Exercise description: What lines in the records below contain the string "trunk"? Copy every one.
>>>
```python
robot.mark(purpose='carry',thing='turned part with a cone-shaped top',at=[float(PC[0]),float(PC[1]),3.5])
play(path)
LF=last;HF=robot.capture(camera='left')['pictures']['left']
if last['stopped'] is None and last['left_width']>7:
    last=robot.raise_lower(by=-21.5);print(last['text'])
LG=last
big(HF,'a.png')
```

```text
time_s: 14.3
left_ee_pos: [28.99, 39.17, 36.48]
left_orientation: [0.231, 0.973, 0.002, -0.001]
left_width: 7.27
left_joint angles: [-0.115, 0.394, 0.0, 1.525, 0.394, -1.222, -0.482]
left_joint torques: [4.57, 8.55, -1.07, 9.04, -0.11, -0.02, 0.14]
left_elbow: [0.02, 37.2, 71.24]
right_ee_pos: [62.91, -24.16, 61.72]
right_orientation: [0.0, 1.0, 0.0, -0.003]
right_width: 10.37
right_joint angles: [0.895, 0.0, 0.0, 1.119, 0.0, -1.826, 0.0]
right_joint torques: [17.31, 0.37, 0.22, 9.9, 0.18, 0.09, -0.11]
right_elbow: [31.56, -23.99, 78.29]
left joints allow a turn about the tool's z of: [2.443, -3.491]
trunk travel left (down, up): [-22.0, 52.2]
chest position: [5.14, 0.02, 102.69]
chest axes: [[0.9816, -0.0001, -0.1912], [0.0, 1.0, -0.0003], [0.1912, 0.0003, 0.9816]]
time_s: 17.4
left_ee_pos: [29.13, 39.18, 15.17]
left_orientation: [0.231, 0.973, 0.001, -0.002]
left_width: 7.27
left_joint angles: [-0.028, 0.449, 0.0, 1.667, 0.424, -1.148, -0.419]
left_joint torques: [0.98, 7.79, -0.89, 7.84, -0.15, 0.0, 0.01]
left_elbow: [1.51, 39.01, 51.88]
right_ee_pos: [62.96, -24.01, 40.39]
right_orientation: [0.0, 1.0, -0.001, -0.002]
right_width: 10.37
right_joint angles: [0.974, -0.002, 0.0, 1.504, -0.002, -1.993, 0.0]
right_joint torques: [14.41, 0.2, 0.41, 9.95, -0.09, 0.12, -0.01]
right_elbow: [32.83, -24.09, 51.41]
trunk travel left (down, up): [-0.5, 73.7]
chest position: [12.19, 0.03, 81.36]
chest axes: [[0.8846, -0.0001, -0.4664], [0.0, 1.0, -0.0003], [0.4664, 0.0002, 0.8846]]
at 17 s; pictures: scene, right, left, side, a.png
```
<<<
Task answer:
trunk travel left (down, up): [-22.0, 52.2]
trunk travel left (down, up): [-0.5, 73.7]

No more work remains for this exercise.